Ancak Türkiye’de siyasetin kodları o kadar hızlı değişiyor ki, Dismorr’a göre eğer kitabı matbaaya 6 ay önce değil de bugün verecek olsaydı, başlığını “Turkey Decoding” (Türkiye’nin Şifreleri Çözülürken) diye koymak daha uygun olurdu.

Diplomatlar, kitaplar
Türkiye’ye gelen İsveçli büyükelçi ve konsoloslar, buradan ayrıldıktan sonra kitap yazıyorlar.
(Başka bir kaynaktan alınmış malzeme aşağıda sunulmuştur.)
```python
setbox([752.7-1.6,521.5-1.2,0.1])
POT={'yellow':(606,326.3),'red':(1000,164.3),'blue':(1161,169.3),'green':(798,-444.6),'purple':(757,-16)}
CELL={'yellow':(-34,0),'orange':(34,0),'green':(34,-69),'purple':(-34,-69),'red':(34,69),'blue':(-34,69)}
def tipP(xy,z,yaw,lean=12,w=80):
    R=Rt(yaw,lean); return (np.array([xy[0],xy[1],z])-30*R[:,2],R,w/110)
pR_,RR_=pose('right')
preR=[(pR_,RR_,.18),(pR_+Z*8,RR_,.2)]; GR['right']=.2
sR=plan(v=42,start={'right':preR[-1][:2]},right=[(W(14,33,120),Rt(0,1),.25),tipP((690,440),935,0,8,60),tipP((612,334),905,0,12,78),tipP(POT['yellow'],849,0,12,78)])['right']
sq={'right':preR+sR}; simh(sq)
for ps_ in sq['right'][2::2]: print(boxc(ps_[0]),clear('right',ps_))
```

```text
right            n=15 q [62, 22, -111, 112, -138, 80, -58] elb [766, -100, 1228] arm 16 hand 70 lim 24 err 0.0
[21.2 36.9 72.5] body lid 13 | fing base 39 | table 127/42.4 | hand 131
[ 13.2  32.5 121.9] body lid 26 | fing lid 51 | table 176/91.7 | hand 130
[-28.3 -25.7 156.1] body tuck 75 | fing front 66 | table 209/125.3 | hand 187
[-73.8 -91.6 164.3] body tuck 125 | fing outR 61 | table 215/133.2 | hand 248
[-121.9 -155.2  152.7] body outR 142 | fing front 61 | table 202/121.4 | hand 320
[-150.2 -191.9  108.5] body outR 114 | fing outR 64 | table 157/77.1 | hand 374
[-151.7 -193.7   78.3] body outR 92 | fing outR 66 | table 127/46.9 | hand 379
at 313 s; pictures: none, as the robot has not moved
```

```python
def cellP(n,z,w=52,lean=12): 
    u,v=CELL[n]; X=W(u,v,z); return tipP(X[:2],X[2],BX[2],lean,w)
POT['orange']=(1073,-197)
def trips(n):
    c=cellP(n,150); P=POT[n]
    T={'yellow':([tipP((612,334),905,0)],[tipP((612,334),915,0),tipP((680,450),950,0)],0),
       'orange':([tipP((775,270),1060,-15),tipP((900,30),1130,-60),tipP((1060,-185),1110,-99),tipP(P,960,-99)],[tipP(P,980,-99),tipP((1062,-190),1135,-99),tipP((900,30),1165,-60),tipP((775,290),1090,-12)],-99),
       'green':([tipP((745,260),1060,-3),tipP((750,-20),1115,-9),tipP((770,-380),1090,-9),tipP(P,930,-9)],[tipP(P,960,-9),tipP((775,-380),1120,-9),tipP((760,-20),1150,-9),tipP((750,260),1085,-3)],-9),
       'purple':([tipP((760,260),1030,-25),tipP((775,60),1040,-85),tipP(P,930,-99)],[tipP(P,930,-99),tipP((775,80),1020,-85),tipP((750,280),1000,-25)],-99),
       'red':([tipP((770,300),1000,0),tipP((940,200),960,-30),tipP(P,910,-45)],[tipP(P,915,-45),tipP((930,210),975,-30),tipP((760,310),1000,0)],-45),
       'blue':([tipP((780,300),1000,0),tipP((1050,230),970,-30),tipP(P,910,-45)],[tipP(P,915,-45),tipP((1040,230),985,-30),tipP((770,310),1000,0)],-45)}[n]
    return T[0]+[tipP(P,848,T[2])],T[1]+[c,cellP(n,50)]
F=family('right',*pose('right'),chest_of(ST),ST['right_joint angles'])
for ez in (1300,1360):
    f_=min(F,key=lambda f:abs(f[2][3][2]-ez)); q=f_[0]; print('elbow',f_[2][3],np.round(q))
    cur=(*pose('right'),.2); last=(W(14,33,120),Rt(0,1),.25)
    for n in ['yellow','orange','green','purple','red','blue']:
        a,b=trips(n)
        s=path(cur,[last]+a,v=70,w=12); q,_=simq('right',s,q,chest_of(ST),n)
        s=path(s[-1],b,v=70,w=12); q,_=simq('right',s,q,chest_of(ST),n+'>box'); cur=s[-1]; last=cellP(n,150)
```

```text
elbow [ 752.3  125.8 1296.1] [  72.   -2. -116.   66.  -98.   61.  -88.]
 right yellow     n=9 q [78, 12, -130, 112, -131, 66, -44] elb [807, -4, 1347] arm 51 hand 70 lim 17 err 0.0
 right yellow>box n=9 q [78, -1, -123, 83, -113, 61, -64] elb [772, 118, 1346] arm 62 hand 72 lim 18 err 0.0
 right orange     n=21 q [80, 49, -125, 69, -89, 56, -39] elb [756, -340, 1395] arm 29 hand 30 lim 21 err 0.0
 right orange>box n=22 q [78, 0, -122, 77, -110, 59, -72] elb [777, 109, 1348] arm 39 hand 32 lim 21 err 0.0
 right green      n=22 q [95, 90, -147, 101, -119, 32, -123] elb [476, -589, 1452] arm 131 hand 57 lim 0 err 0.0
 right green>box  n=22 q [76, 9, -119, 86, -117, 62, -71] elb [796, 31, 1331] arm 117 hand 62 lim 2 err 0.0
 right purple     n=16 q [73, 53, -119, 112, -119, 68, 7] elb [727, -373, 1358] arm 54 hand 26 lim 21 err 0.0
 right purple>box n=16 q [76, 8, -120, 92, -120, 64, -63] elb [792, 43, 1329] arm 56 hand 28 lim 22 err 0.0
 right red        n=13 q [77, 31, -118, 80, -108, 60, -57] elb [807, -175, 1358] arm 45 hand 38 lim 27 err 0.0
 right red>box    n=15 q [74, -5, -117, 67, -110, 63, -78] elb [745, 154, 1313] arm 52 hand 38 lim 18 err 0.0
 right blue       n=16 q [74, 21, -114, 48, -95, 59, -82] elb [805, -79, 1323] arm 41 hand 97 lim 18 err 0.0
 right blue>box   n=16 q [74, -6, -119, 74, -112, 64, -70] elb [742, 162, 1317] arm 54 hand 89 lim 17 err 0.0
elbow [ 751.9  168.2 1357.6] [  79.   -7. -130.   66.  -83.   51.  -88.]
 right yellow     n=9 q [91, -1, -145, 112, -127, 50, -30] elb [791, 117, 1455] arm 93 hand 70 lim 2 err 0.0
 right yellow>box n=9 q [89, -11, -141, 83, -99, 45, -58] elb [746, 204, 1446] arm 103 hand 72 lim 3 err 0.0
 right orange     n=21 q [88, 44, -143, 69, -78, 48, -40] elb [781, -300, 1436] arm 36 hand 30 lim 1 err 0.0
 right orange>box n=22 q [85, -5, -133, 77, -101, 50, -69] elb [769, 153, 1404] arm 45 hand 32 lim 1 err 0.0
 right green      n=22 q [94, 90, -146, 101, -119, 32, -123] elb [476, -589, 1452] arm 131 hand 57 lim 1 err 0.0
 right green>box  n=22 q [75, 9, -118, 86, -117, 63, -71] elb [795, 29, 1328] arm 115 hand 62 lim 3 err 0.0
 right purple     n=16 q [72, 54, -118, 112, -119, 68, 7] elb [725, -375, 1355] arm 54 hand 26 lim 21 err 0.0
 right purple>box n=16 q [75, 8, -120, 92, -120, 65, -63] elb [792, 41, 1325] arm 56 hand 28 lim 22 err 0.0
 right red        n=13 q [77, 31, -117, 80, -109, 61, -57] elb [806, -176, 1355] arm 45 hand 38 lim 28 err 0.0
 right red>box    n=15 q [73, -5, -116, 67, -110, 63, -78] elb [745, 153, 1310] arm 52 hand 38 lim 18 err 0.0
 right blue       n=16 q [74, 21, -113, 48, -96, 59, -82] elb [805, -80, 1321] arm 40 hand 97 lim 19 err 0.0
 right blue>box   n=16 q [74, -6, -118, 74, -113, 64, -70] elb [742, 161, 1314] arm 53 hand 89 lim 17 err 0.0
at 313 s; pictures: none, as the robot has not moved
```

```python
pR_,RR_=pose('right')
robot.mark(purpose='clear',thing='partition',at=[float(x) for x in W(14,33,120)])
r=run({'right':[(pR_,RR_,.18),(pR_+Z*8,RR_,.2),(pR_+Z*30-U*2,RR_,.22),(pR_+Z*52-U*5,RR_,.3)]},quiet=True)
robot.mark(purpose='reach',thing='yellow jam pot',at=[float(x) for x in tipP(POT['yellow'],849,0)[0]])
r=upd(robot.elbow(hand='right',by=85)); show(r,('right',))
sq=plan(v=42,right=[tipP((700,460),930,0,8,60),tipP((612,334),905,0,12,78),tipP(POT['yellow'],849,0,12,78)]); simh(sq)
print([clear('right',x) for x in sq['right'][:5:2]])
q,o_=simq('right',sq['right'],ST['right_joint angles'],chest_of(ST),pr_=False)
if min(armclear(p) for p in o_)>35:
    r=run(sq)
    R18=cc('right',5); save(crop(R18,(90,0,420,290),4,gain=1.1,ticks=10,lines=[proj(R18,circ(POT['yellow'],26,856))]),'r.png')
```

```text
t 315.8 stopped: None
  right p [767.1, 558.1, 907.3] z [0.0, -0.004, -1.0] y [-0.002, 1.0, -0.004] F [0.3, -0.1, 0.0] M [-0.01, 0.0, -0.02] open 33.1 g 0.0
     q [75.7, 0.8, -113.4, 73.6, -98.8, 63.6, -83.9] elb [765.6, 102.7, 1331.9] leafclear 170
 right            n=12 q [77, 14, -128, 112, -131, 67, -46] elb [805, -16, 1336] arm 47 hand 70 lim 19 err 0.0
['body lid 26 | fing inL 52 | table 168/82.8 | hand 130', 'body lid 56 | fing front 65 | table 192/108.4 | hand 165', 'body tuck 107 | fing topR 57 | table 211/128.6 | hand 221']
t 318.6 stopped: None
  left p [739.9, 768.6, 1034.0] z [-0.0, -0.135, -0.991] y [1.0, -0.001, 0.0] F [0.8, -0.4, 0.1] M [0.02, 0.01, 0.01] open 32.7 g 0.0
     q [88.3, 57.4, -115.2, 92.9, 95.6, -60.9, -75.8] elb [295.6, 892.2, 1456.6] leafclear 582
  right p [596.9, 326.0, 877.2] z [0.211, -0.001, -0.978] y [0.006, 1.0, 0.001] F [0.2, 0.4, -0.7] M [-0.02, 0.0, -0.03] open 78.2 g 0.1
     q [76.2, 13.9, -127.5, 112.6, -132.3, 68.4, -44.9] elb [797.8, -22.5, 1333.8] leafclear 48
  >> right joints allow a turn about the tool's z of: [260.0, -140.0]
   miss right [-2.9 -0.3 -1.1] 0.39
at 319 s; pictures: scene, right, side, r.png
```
Belki İsveçlilerde böyle bir gelenek var ve başka ülkelere giden diplomatlar da yazıyorlardır.
Diğerlerini bilemem, ama küçük bir araştırmayla 1990-95 yılları arasında İstanbul Başkonsolosu olan Kaj Falkman 2001’de yazdığı Türkiye-Uç Beyi adlı kitap, Cem Yayınları’ndan çıkmıştı.
Ann Dismorr’un selefi Büyükelçi Henrik Liljegren ise -eşinin de Türk olmasının katkısıyla- emekli olduktan sonra İstanbul’a yerleşmiş ve Türkiye’yi de içeren anı kitabı “Tallin’den Türkiye’ye Bir Diplomatın Anıları” 2004’te çıkmıştı.
2001’den beri İsveç’in İstanbul Başkonsolosu olan Dr. Ingmar Karlsson ise Türkiye hakkında peş peşe 3 kitap yazdı. Homer Yayınları’ndan çıkan kitaplar sırasıyla “Din, Terör ve Hoşgörü” (2005), “Avrupa’nın Üvey Evlatları” (2006), “Avrupa ve Türkler” (2008).
İsveç’in dışişleri geleneğinde entellektüel bir damar olduğuna kuşku yok. Zaten İsveç’te diplomatlık, Türkiye’dekine benzer şekilde ömür boyu süren bir meslek. Amerika’daki gibi başkan çağırınca gidilip, sonra eski işine dönülen, belli bir zaman dilimiyle sınırlı bir iş değil.